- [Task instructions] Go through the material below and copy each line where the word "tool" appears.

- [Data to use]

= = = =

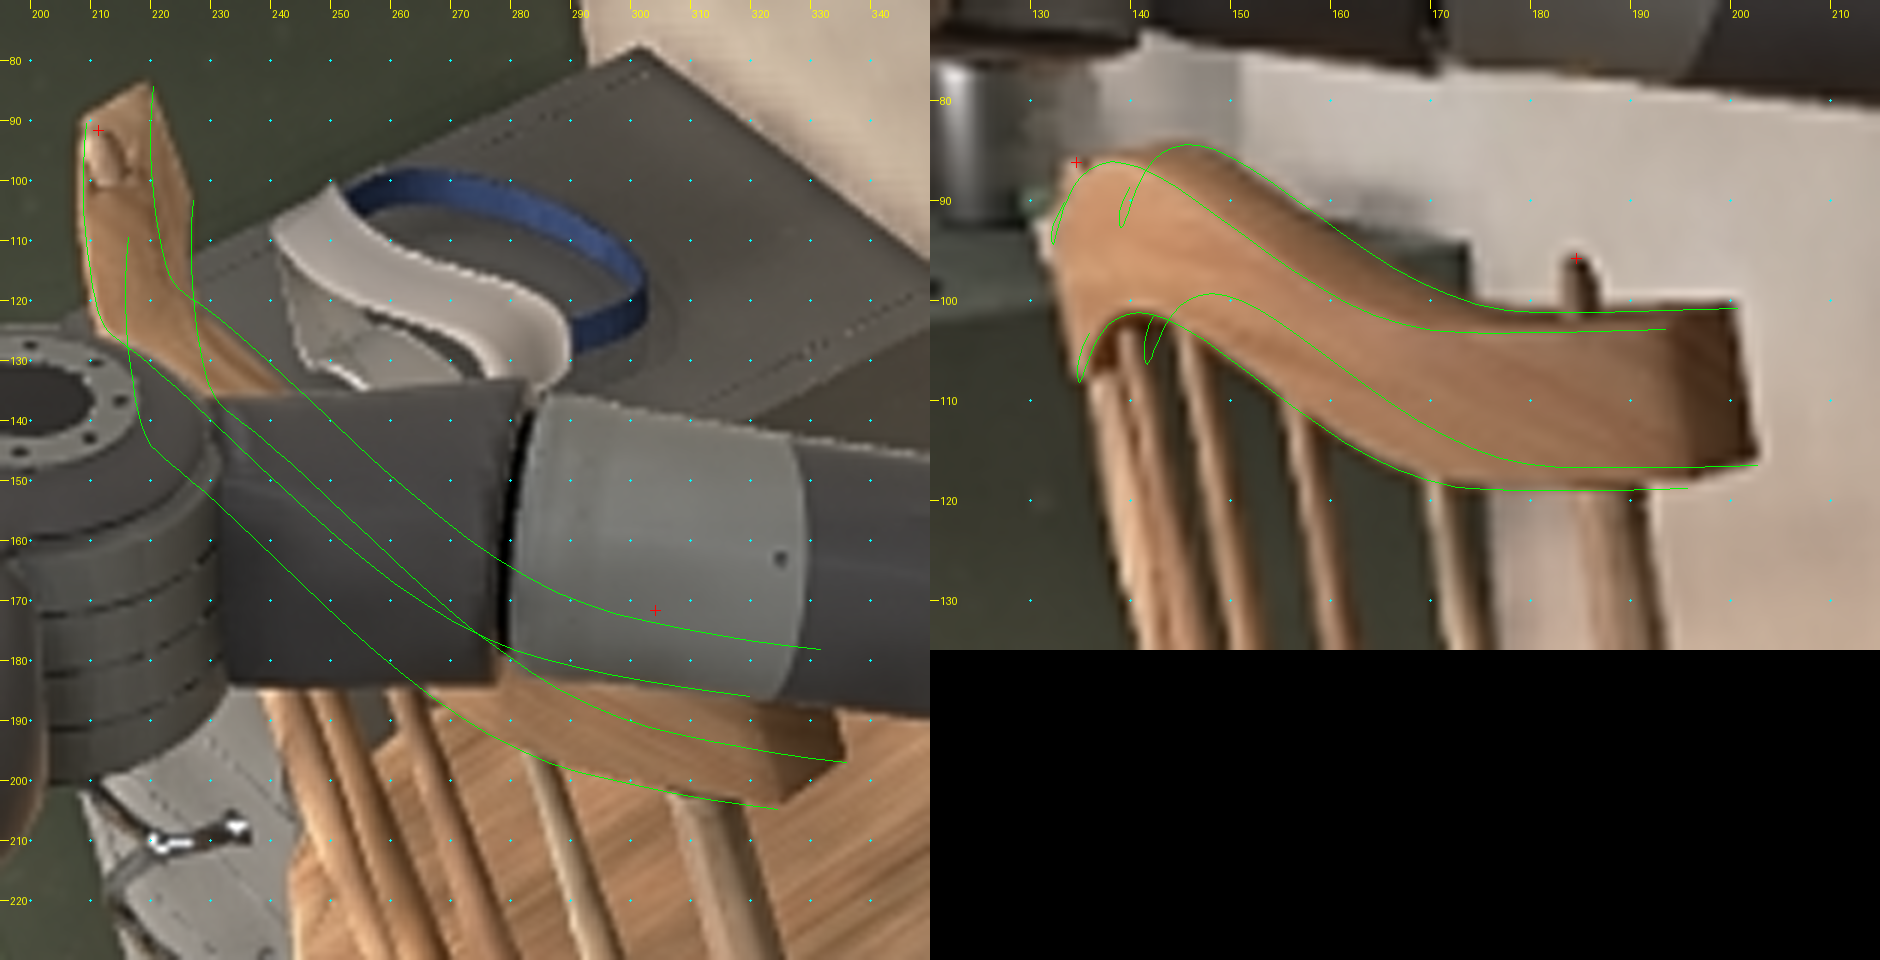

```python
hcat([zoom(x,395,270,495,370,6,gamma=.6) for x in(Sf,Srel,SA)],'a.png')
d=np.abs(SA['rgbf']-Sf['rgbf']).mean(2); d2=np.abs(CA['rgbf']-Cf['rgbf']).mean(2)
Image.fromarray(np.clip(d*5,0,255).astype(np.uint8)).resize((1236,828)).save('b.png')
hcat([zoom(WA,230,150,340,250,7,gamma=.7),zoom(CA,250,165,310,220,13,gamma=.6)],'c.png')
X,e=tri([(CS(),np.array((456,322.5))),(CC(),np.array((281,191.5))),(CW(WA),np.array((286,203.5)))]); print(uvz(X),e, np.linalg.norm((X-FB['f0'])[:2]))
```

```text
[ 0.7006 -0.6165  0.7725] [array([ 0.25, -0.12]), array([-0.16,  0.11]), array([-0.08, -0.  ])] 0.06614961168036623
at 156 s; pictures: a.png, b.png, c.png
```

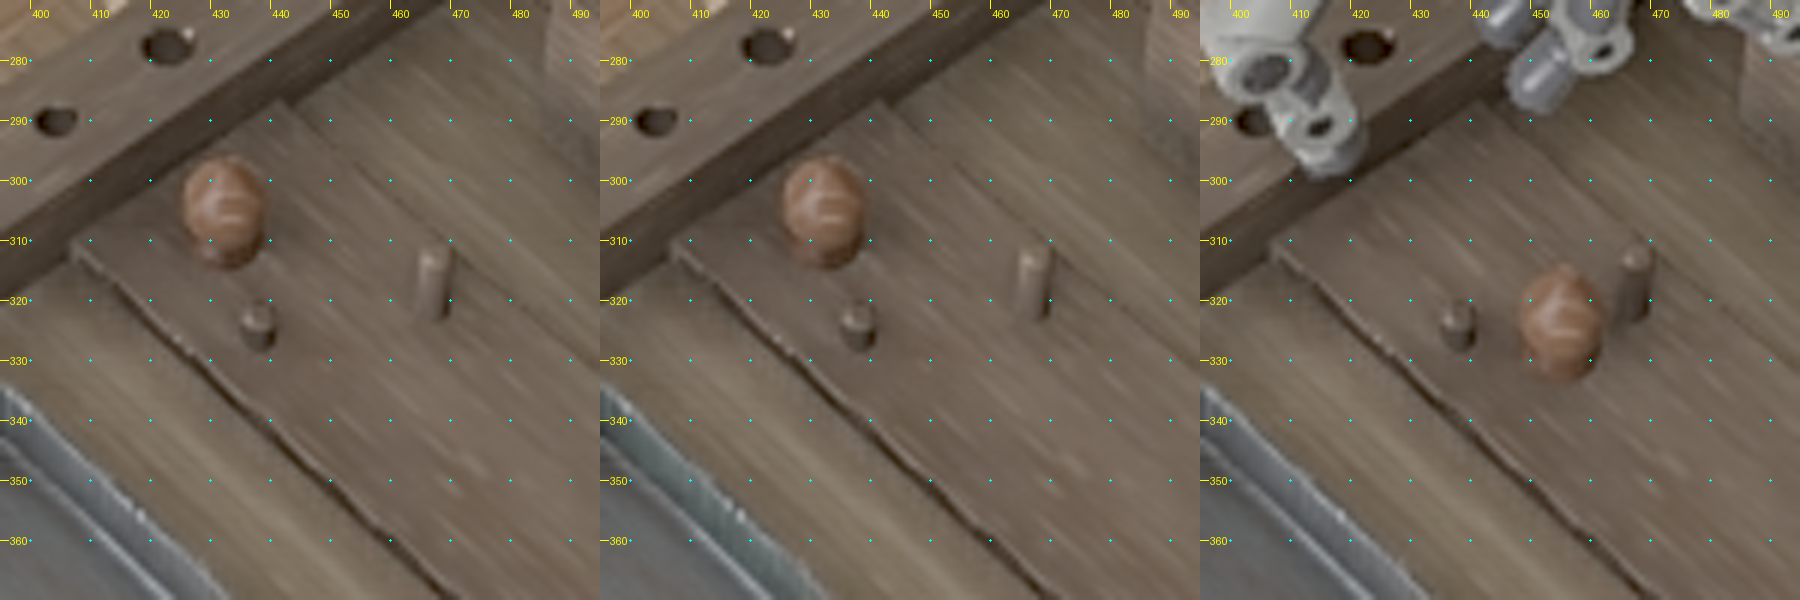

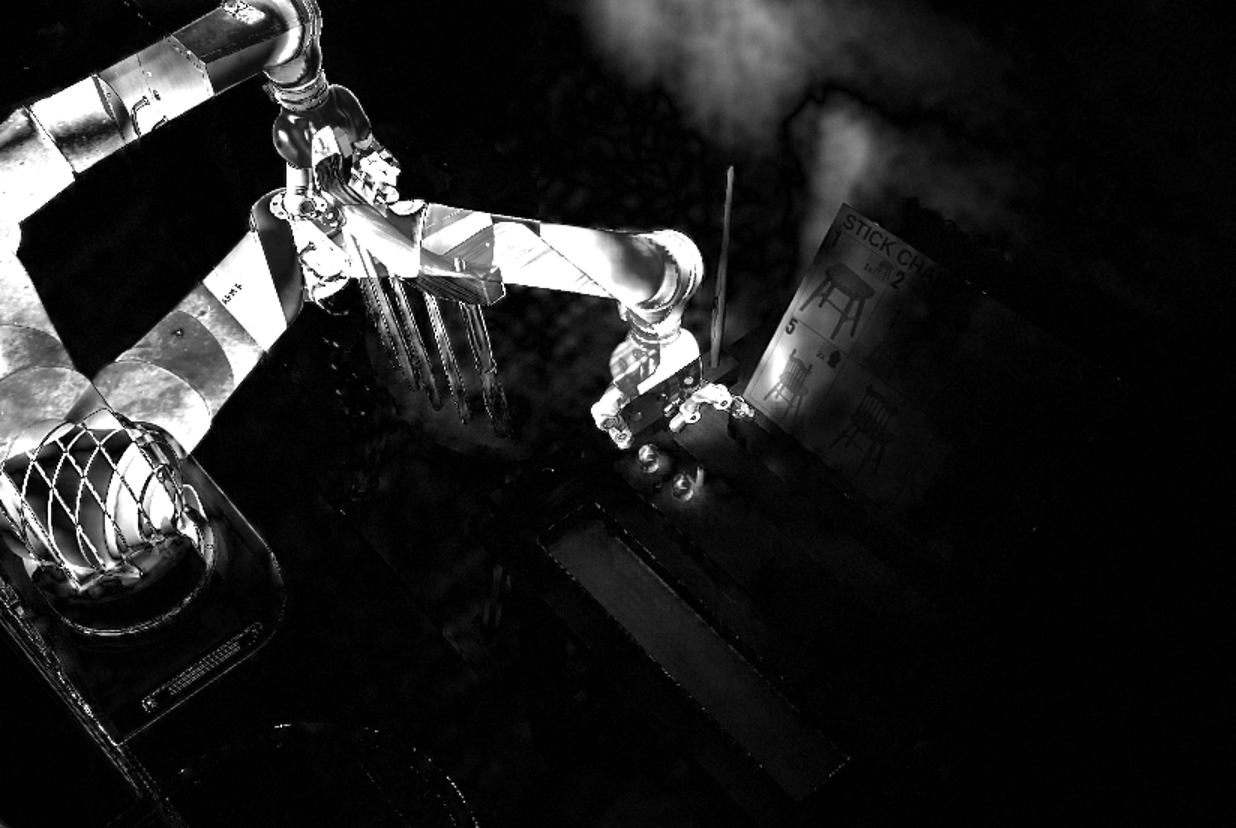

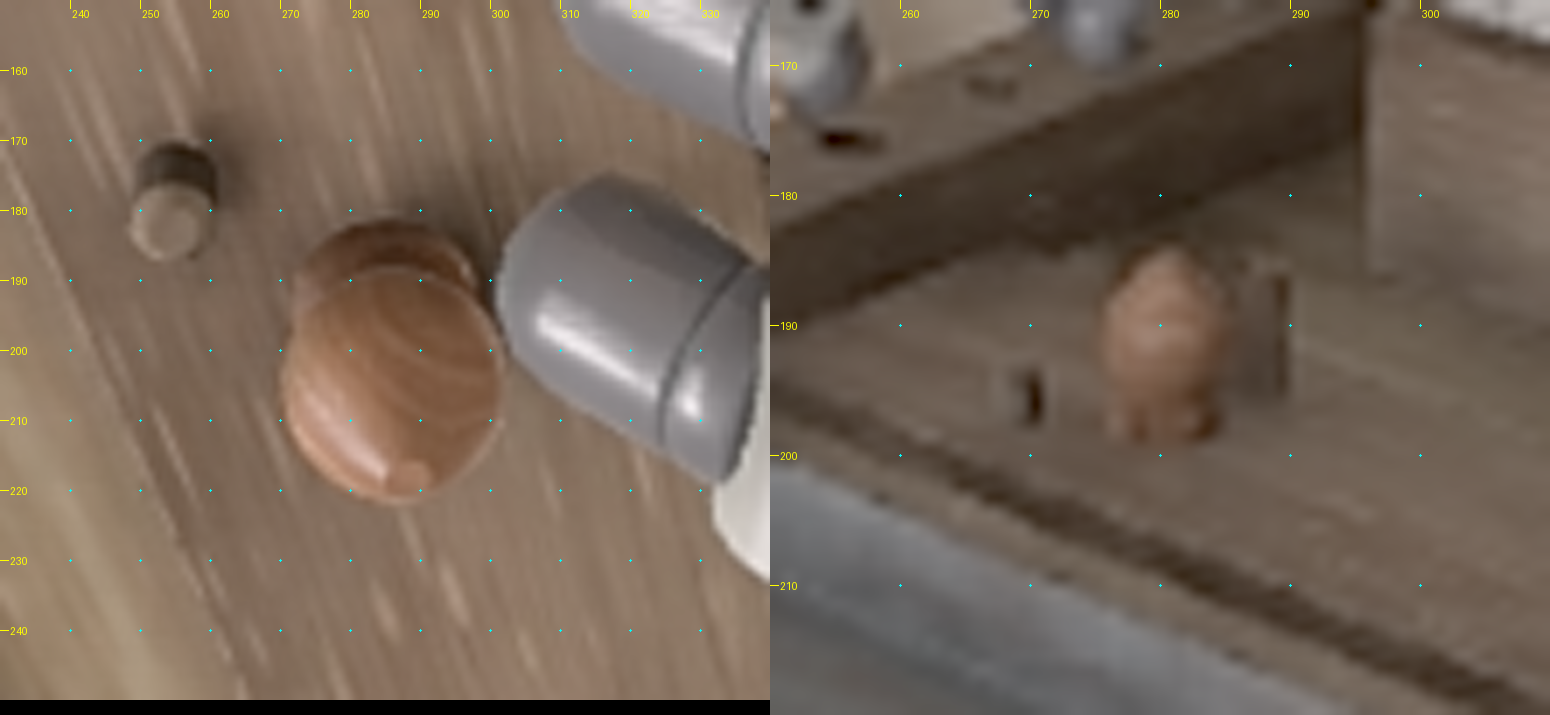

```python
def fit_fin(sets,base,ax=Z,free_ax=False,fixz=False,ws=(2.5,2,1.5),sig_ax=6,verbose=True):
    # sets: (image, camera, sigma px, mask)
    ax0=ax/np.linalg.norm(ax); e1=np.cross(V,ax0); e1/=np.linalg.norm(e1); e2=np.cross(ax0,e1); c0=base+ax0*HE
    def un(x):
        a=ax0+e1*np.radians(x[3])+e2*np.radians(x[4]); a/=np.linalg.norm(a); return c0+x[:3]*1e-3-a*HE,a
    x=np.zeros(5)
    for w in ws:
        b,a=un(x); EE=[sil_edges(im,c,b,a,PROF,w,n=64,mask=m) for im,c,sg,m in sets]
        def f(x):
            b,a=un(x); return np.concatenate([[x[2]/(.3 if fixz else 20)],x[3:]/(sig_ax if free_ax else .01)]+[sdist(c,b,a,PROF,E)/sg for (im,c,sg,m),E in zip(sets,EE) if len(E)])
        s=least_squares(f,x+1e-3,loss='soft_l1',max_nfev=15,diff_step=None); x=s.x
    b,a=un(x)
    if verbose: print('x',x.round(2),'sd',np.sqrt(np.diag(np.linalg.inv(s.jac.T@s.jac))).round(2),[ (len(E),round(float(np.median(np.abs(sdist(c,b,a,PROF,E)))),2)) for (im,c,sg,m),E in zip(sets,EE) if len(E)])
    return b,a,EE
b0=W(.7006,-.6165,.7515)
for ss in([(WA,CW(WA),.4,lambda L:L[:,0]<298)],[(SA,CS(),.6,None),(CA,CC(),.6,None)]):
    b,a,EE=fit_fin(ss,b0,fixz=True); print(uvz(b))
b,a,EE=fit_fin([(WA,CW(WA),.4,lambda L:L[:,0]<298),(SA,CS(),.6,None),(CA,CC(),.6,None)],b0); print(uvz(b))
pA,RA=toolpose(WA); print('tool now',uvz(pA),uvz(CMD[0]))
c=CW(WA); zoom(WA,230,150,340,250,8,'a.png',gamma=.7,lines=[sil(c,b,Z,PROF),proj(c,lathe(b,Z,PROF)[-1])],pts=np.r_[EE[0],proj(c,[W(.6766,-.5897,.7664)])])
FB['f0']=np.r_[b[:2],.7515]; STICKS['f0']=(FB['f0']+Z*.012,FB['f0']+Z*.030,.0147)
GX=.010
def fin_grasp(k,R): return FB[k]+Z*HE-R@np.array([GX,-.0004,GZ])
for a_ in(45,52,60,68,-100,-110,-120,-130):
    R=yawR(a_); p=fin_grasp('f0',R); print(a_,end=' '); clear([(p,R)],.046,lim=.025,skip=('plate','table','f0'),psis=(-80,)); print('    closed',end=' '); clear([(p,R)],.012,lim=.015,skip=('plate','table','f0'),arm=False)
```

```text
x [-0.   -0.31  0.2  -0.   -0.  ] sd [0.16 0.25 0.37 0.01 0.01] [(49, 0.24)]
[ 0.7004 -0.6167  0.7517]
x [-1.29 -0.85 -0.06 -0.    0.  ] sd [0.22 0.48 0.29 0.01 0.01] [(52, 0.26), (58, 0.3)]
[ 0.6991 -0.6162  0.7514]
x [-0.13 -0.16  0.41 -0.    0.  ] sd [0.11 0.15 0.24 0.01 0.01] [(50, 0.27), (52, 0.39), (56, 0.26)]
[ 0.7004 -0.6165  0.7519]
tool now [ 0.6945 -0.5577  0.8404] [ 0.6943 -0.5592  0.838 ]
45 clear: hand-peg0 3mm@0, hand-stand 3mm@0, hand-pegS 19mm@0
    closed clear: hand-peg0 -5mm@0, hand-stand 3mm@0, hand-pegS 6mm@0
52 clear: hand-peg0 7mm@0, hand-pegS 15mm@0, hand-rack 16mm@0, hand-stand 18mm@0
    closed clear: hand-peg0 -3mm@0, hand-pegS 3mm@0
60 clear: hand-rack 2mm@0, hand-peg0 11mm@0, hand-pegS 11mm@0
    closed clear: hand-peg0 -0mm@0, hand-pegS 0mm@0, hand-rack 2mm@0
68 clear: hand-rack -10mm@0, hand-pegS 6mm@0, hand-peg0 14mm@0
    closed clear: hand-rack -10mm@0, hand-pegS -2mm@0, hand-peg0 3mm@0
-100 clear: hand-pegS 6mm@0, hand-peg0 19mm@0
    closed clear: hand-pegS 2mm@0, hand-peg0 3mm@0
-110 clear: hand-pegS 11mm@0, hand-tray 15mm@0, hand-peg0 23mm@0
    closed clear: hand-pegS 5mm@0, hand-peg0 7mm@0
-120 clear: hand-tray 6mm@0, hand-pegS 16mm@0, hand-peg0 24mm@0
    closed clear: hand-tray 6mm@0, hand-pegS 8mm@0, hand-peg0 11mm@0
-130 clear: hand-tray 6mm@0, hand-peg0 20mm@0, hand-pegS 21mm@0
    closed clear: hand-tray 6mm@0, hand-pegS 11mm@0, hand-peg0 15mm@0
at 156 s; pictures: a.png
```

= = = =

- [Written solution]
pA,RA=toolpose(WA); print('tool now',uvz(pA),uvz(CMD[0]))
tool now [ 0.6945 -0.5577  0.8404] [ 0.6943 -0.5592  0.838 ]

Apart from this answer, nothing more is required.